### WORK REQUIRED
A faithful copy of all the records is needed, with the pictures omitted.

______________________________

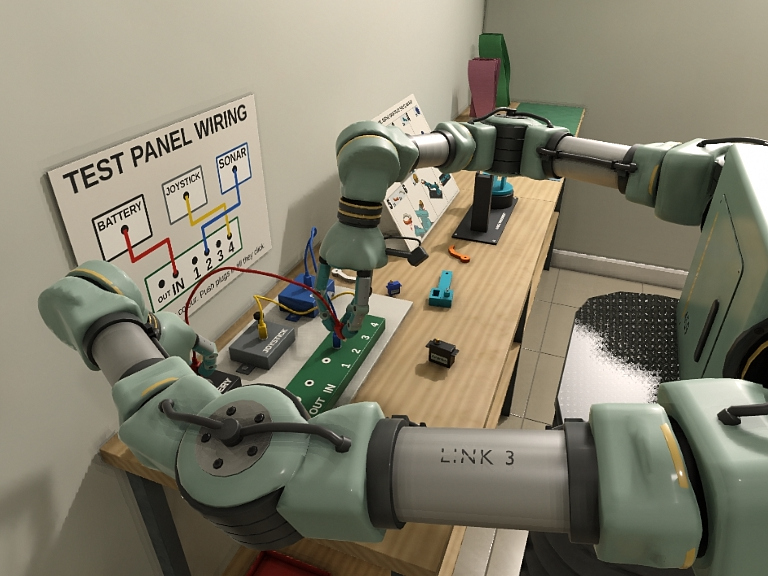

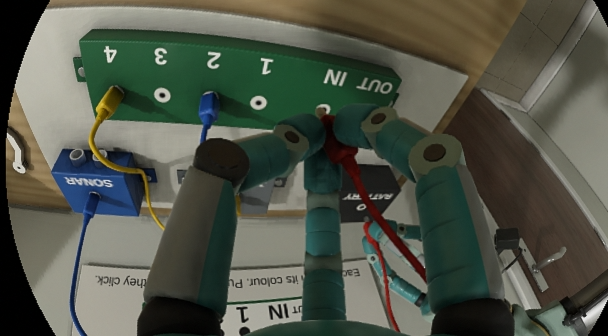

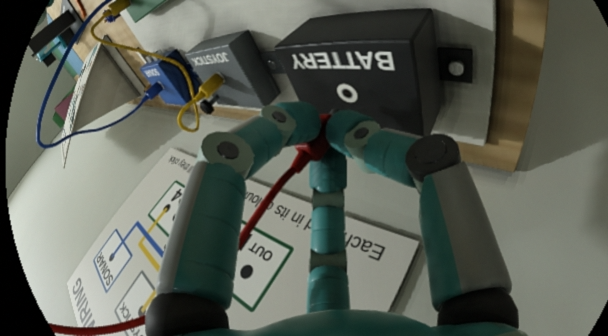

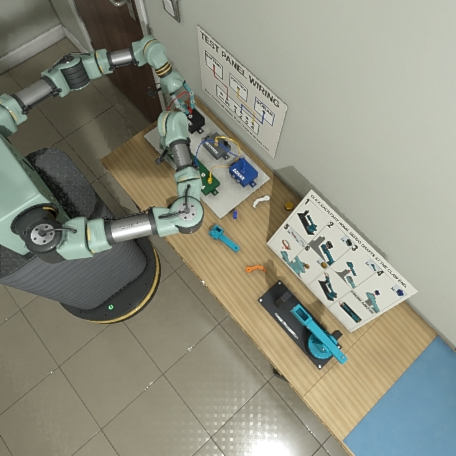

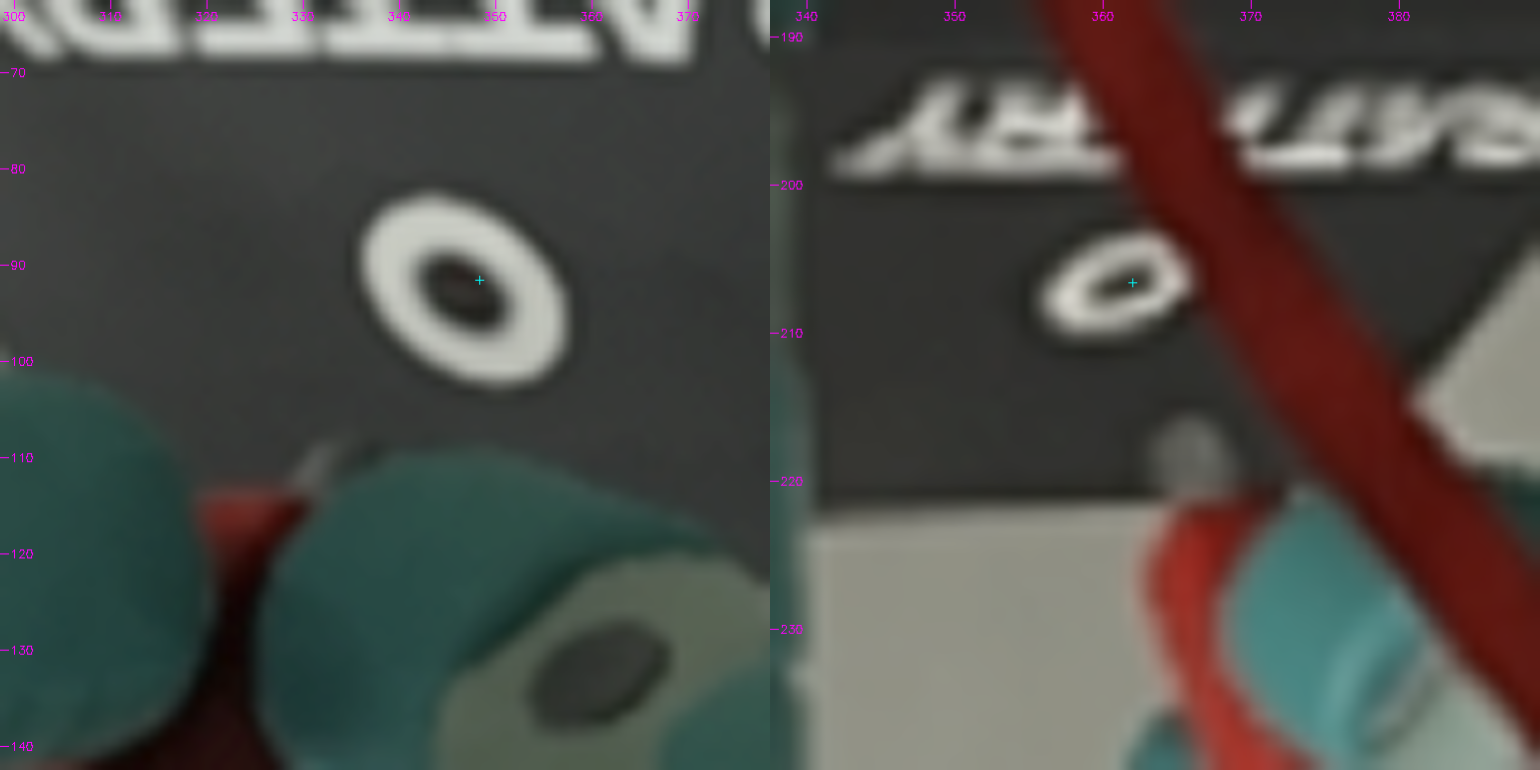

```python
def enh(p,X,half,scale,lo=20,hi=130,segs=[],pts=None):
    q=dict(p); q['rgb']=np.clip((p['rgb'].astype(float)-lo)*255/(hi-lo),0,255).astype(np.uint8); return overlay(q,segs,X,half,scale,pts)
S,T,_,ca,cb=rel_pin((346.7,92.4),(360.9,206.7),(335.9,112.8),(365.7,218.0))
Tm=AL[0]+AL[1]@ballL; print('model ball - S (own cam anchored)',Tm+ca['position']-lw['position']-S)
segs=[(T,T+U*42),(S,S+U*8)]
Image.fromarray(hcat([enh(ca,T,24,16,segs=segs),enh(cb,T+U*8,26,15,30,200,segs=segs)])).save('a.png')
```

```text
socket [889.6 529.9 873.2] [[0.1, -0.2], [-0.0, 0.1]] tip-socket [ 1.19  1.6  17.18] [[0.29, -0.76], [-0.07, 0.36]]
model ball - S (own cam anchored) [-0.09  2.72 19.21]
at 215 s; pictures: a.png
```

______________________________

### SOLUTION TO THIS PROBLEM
```python
def enh(p,X,half,scale,lo=20,hi=130,segs=[],pts=None):
    q=dict(p); q['rgb']=np.clip((p['rgb'].astype(float)-lo)*255/(hi-lo),0,255).astype(np.uint8); return overlay(q,segs,X,half,scale,pts)
S,T,_,ca,cb=rel_pin((346.7,92.4),(360.9,206.7),(335.9,112.8),(365.7,218.0))
Tm=AL[0]+AL[1]@ballL; print('model ball - S (own cam anchored)',Tm+ca['position']-lw['position']-S)
segs=[(T,T+U*42),(S,S+U*8)]
Image.fromarray(hcat([enh(ca,T,24,16,segs=segs),enh(cb,T+U*8,26,15,30,200,segs=segs)])).save('a.png')
```

```text
socket [889.6 529.9 873.2] [[0.1, -0.2], [-0.0, 0.1]] tip-socket [ 1.19  1.6  17.18] [[0.29, -0.76], [-0.07, 0.36]]
model ball - S (own cam anchored) [-0.09  2.72 19.21]
at 215 s; pictures: a.png
```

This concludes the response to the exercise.